There is much uncertainty and debate, particularly within Australia, around the role of soils in carbon sequestration. This includes issues such as: the total potential of agricultural soils to store additional carbon, the rate at which soils can accumulate carbon, the permanence of the stored carbon, and how best to monitor changes in soil carbon stocks (Sanderman et al, 2010).

The Emissions Reduction Fund allows farmers and other landholders to earn carbon credits by reducing greenhouse gas emissions or storing carbon on the land. Participants can earn carbon credits by setting up a project under an approved ERF method, which sets out the rules for implementing and monitoring the activity (see Appendix 5 for further explanation).
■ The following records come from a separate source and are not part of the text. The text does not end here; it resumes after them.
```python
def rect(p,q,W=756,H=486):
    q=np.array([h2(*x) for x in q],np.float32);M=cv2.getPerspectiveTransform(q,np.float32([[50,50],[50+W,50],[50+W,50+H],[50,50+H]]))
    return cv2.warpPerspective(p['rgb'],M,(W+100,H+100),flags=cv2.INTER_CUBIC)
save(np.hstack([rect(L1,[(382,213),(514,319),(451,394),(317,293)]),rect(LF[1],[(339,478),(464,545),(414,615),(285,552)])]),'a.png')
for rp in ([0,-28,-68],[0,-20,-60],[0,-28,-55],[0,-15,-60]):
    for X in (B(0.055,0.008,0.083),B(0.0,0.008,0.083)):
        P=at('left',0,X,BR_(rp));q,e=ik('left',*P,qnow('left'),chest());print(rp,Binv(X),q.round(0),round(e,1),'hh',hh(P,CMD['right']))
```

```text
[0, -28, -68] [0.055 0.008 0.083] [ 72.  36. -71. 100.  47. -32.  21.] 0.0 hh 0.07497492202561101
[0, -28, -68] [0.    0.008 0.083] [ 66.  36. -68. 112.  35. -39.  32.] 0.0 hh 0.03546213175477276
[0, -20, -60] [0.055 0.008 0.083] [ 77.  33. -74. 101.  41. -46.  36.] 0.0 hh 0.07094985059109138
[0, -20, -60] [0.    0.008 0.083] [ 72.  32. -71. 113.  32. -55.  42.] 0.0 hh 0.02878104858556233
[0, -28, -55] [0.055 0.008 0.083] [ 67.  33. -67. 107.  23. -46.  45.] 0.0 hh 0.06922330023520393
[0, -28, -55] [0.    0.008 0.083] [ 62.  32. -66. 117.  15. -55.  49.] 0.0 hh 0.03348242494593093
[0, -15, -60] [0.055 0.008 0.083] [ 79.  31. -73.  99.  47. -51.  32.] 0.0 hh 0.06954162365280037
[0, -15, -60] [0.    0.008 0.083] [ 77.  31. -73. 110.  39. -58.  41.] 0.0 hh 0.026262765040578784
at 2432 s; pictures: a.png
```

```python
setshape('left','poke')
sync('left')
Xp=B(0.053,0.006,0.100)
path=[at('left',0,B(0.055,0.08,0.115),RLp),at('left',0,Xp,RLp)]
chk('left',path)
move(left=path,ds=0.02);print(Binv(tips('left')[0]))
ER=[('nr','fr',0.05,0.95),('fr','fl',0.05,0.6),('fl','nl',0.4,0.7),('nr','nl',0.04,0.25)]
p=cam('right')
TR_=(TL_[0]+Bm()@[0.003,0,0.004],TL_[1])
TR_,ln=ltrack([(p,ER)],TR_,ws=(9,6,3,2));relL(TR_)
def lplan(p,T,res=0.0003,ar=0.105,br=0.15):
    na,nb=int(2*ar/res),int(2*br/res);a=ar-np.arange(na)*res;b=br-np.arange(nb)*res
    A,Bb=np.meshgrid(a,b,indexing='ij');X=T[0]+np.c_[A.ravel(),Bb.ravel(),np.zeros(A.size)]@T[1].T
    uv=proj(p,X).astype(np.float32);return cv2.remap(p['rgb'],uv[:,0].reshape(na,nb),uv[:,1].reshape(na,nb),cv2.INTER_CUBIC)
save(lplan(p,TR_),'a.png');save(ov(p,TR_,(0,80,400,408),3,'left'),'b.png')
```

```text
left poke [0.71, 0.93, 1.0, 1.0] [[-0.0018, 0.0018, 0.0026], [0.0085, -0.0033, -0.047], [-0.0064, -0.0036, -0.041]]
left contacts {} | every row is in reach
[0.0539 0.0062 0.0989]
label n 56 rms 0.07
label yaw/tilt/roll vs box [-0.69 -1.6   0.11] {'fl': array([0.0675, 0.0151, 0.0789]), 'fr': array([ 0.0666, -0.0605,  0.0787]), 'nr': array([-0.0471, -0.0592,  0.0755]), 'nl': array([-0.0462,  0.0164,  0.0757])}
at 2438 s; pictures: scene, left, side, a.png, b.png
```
It is important to note that many of the options available to primary producers to increase soil carbon, for example stubble/biomass retention in cropping and grazing systems, are seen more generally as key strategies in the development of more profitable and sustainable farming systems. The adoption of these practices is not currently being driven by a motivation to participate in initiatives such as the Emissions Reduction Fund (ERF), but rather as a means of achieving long-term farm viability. The biomass from which the organic matter (soil carbon) is derived is expensive to produce and, at current pricing, commercial sequestration provides a much smaller return than using the feed for livestock. In addition there are restrictions on future land use.

Within broad parameters, landholders will have a choice of which land management activities to implement to build soil carbon. Activities must include at least one new management activity. Some activities, such as permanent destocking, are not eligible. Types of activities that could potentially be implemented include, but are not limited to, converting cropland to permanent pasture, rejuvenating pastures, or changing grazing patterns.
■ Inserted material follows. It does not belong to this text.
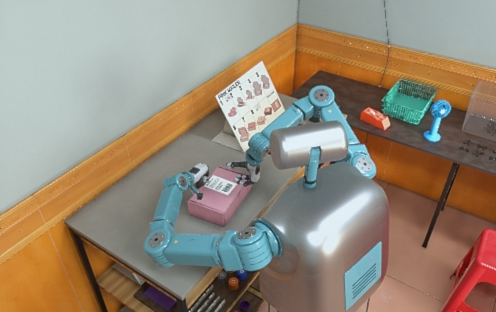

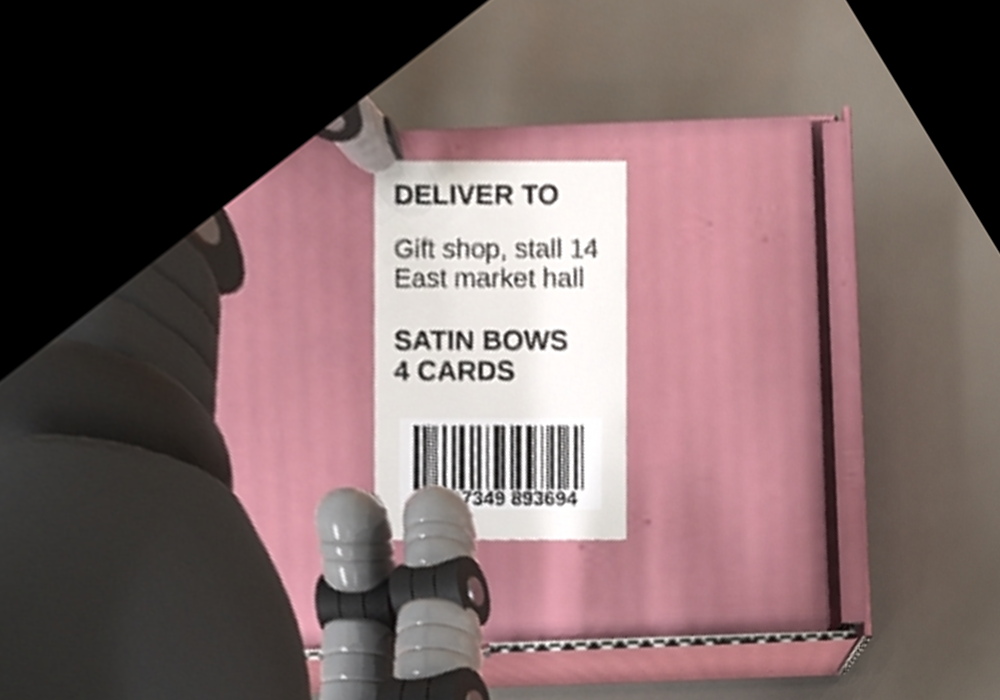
Site specific factors such as soil type, climate and management history all influence the potential for soil carbon sequestration (the increase in soil carbon stocks over time). There is no guarantee that any one or more of the eligible activities chosen by landholders will build soil carbon at any particular project site. Project proponents should seek expert advice on the management actions that will best suit their project area.

Landholders must measure the soil carbon stocks at the project site at regular intervals during the project to estimate carbon sequestration. Emissions from other sources that have changed as a result of the project, such as emissions from livestock, tillage events and applications of lime or synthetic fertiliser, must be calculated to find the net abatement from the project.